14. A method for preparing a PVC-U pipe with shape memory according to any of claims 1 to 13, characterized in that it comprises the following steps:

1) preparing the components in the raw materials into a PVC-U mixed material;

2) adding the PVC-U mixed material into an extruder to be extruded and molded into a PVC-U pipe.

15. The method for preparing the PVC-U compound according to claim 14, wherein the specific operation of preparing the PVC-U compound in the step 1) comprises the following steps: the PVC-U mixed material is prepared by hot mixing of polyvinyl chloride resin, a heat stabilizer, a processing modifier, a toughening agent and a plasticizer, adding a filler and a lubricant for mixing when the hot mixing temperature is increased to 75-85 ℃, adding a crosslinking agent and an acid absorbent when the hot mixing temperature is increased to 110 ℃, continuously mixing until the hot mixing temperature is increased to 120-130 ℃, then converting into cold mixing, and cold mixing until the cold mixing temperature is reduced to 50-60 ℃.

16. The method of claim 15, wherein the hot mixing is performed in a high-speed mixer set in a high-speed mixer kettle and the cold mixing is performed in a high-speed mixer set in a cold mixer kettle.

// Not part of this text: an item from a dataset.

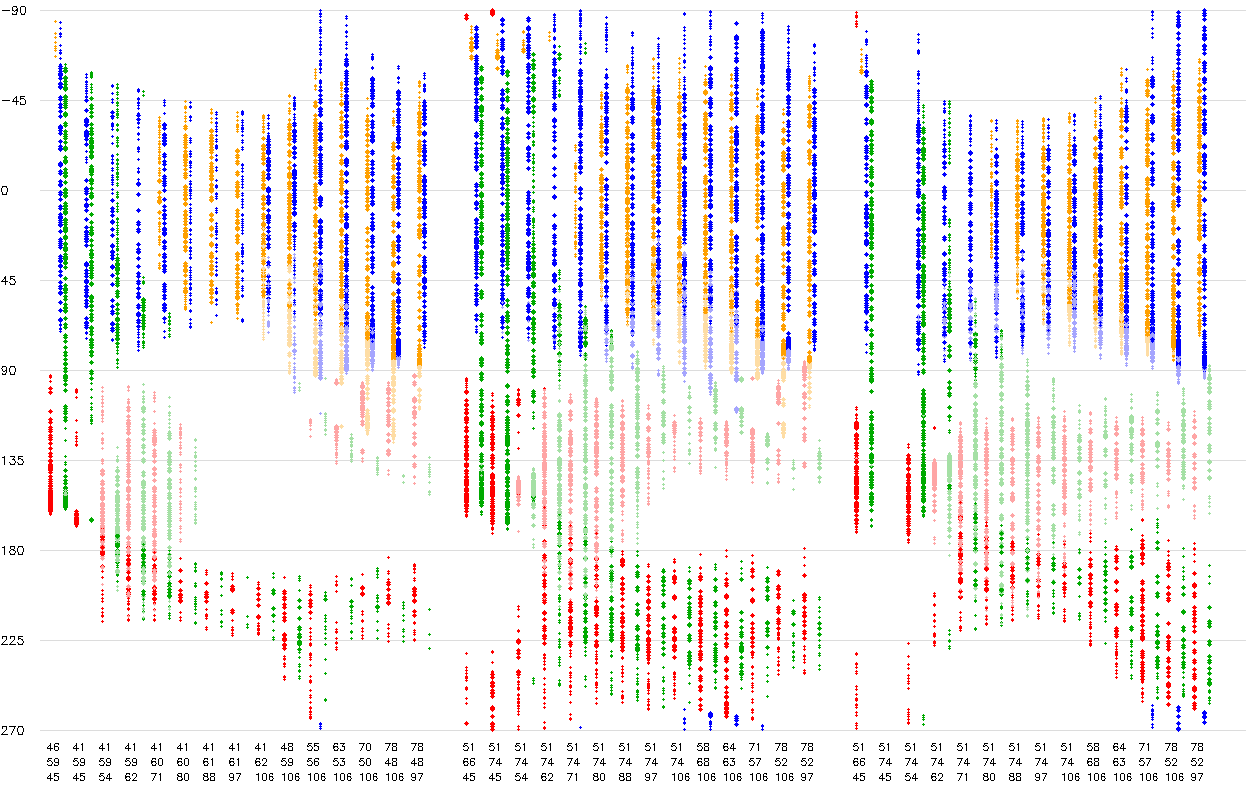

17. The method as claimed in claim 14, wherein the step 2) is carried out in a twin-screw extruder, and the temperature of each zone of the twin-screw extruder during the extrusion molding is 160 ℃ to 230 ℃.

18. A method of processing a PVC-U pipe, characterized in that the PVC-U pipe according to any one of claims 1 to 13 or the PVC-U pipe obtained by the method according to any one of claims 14 to 17 is heated to 90 to 130 ℃ to be in a high elastic state, and the PVC-U pipe is pressed to be deformed, and the deformed pipe is cooled to 20 to 70 ℃ to be in a glassy state.

19. The process for producing PVC-U pipe according to claim 18, wherein the cooling step is carried out by cooling the PVC-U pipe heated to 90-130 ℃ with cooling water within 0-120s after the PVC-U pipe is deformed by pressing until the temperature of the PVC-U pipe is reduced to 20-70 ℃.

20. The process for the manufacture of PVC-U tubing according to claim 19, wherein the cooling is performed with cooling water at 5-20 ℃.

21. The method of processing PVC-U tubing of claim 18, wherein the pressing is to deform the circular cross section of the cylindrical PVC-U tubing.

22. The method of processing PVC-U tubing of claim 21, wherein the pressing is such that the circular cross section of the PVC-U tubing is deformed into a shape having an internal recess.

23. The method of processing PVC-U tubing of claim 21, wherein the pressing is to deform the circular cross section of the PVC-U tubing into a U-shape.

24. Use of a PVC-U pipe with shape memory according to any of claims 1 to 13 or a PVC-U pipe with shape memory according to the production process according to any of claims 14 to 17 or a PVC-U pipe with shape memory according to any of claims 18 to 23 for repairing pipes.